Arriving home, they found that a media blitz was waiting for them. Vans with satellite dishes were parked on both sides of the narrow street. In the glare of spotlights, reporters crowded the newly mowed front lawn. With microphones in hand, news anchors talked nonstop to cameras about their on-site coverage of the Stevens case. A swarm of reporters and photographers, avid for news about the victim, attempted to interview the family members as they ran for cover. The brightly lit, noisy broadcasts continued for hours. Finally, to block the lights, the Stevens family hung blankets and sheets over the windows.
* * *
While the Stevens family tried to sleep, Paul Keim and his team worked through the night to identify the Florida anthrax bacteria. In the early morning, they finally matched them to the highly virulent Ames strain. The name, as they found out later, was a misnomer. The strain, from a Beefmaster heifer that died in Texas in 1981, had been shipped to USAMRIID with an envelope that bore the return address of Ames, Iowa. Iowa had nothing to do with the strain's origin, but the mistaken attribution stuck.
From his lab, Keim telephoned the news to the FBI and the Department of Energy (his two main funders) and then to the CDC.12 That same day, Friday, October 5, at the CDC, Tanja Popovic corroborated Keim's discovery.

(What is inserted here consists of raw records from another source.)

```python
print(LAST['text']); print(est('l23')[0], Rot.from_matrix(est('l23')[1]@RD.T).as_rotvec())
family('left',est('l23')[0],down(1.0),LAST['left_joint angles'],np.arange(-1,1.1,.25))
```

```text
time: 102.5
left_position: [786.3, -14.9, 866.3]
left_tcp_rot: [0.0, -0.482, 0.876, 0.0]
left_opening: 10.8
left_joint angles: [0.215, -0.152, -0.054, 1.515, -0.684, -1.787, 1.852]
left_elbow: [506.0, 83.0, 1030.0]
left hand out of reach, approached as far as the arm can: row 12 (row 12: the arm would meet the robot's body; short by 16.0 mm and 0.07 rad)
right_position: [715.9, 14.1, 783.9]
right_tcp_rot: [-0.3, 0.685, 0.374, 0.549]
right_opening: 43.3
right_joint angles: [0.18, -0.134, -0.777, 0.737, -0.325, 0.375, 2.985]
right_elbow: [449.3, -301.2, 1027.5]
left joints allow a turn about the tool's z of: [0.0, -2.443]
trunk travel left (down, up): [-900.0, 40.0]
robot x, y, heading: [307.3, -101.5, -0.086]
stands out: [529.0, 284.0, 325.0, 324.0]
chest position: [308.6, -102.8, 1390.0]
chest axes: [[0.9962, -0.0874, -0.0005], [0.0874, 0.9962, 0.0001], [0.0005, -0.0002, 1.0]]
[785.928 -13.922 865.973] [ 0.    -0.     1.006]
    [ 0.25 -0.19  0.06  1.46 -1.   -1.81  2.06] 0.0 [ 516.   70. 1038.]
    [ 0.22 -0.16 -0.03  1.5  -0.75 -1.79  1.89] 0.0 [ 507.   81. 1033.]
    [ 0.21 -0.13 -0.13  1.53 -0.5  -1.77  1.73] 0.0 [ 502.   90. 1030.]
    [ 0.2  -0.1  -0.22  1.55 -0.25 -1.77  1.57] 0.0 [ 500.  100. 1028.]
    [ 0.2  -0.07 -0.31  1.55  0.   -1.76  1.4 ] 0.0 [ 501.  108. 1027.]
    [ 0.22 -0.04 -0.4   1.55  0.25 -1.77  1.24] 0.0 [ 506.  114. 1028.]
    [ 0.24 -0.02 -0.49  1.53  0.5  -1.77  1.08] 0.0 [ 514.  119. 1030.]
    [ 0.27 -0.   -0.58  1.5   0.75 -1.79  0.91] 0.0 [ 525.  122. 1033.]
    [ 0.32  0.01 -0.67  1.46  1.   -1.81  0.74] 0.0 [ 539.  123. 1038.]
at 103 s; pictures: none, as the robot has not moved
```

For Doug Beecher and others at the FBI in Quantico, the strain identification was a game changer: the Florida inquiry stopped being a public health inquiry and became a criminal investigation, one with heavy national security implications.13 The Ames strain, found once in nature and never again, was currently used in defense research laboratories for testing vaccines and antibiotics and other protective interventions. The defense laboratories that possessed the Ames strain—whether government labs or private contractors, whether in the United States or in allied countries—would have to be determined. Since the intelligence community was engaged in anthrax research projects, the Bureau might hit what policy analysts called "the wall"—the separation between criminal investigation and intelligence activity that divided the internal organization of the FBI and blocked communication between the Bureau and the CIA.14
There was another, worse problem. According to Keim—and this was well known among anthrax researchers—the Ames strain, like other strains of anthrax, was so genetically conservative that it would be unlikely to vary in successive generations or from one laboratory sample to another. That is, it was fundamentally generic. The anthrax weapon was identified, but it no more had a distinct signature than a bottle of Tylenol pills. When a weapon was that generic, the criminal might never be found.15
By interagency agreement, the news of the Ames strain identification—which practically canceled out a natural source—was withheld from the press. From Florida to Washington, authorities were denying that the diagnosis had any connection to terrorism. To anyone listening to the news—the perpetrator included—no bioterrorist attack had taken place, or at least none had been launched that any terrorist group was claiming.